IL PIANETA DEL JAZZ: PAOLO FRESU A PESARO

Fresu Mondo spettacolo

Paolo Fresu é un grande: si sente ancora l’eco dell’evento realizzato da Paolo Fresu a L’Aquila il 6 settembre scorso, allorché oltre 600 musicisti (tra cui Enrico Rava, Gianluca Petrella, Danilo Rea, Enrico Pierannunzi, Flavio Boltro e Maria Pia De Vito, tutti coinvolti a titolo gratuito), decine di palchi allestiti in altrettante location, un centinaio di concerti (dalle 12 fino a mezzanotte ed oltre) hanno fatto de L’Aquila e del suo centro storico, almeno per un giorno, la capitale del jazz tricolore. E’ stato un evento epocale, irripetibile, probabilmente il più alto mai vissuto dal jazz italiano ed uno dei più importanti nella storia della musica italiana.
“Ma quella di oggi non é stata solo una giornata di solidarietà, organizzata per tenere accesi i riflettori sulla ricostruzione aquilana: é stata una sorta di momento di autoscienza, un’iniziativa attraverso cui il jazz italiano avrà modo di riflettere su sé stesso per capire cosa è diventato nel 2015 -ha esordito Fresu commentando l’iniziativa alla stampa.

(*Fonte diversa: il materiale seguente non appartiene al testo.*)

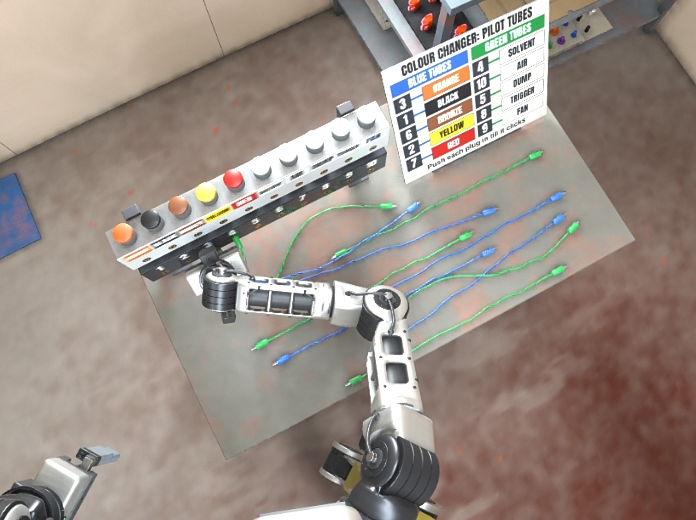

“E’ stato un modo per ritrovarci tutti assieme. E’ una cosa che andava fatta e andava fatta proprio all’Aquila e proprio in questo momento storico, in cui si sta discutendo molto di cultura. Noi crediamo che la musica che suoniamo abbia un alto valore culturale: se fino a qualche anno fa il jazz poteva sembrare avulso dalla nostra realtà storica e culturale, oggi è parte del nostro DNA. Contarci all’Aquila in questo momento storico, in cui c’è una discussione accesa sui temi della cultura (quanto vale, cosa porta al nostro Paese, quanto può rappresentare per trovare una via d’uscita alla crisi che stiamo vivendo) era importante. Domani ci porremo diversi quesiti e sicuramente qualche risposta ce la porteremo via. Io dico più d’una”- ha precisato alla fine.
A Pesaro Fresu (tromba, flicorno, live electronics) ha suonato sabato 19 settembre, assieme a Bebo Ferra (chitarra), con cui collabora da anni, nel cortile di Rocca Costanza di Pesaro.

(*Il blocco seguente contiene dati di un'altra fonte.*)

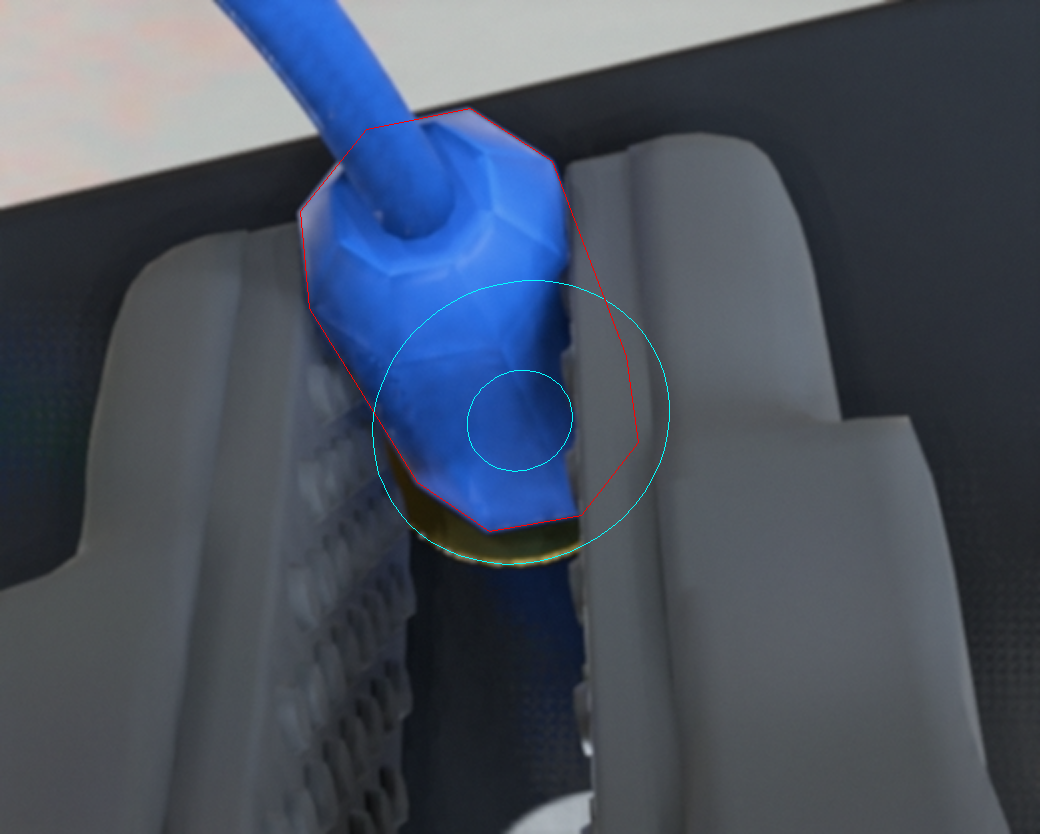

Lo ha fatto con grande successo di pubblico, nell’ambito di “Sa die de sa fraternidade”, la festa promossa dall’Associazione culturale sarda “Eleonora d’Arborea” di Pesaro (presieduta da Luigi Lilliu) unitamente a Comune, Amat, Fano Jazz Network (direzione artistica di Adriano Pedini).
I due musicisti hanno suonato quella che Fresu definisce “musica melange”: si tratta di jazz meticciato con altri linguaggi, carico di una straordinaria energia dinamica.

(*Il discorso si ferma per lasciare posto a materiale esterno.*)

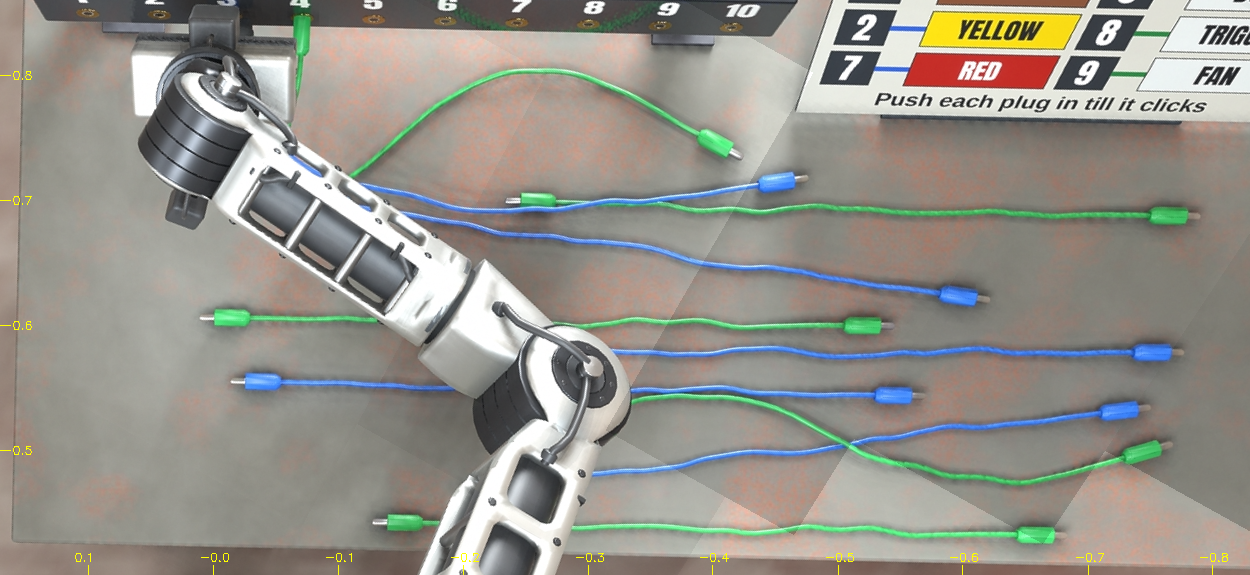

Fresu (Berchidda, 1961) gioca e punta tutto sui dialoghi: punta la tromba e il flicorno verso Ferra (Cagliari, 1962) ed intreccia un fitto duetto, fatto di domanda e risposta, uscendo dal più classico cliché della figurazione del duo, in maniera decisamente sorprendente.
Grazie al suono del flicorno, i brani assumono una liricità intensa, anche se la melodia si avvicina raramente all’originale: Fresu é volto all’invenzione continua, sia quando si abbandona ad un lirismo quieto, sia quando si scapicolla su ritmi più dinamici. Poco importa il titolo del tema.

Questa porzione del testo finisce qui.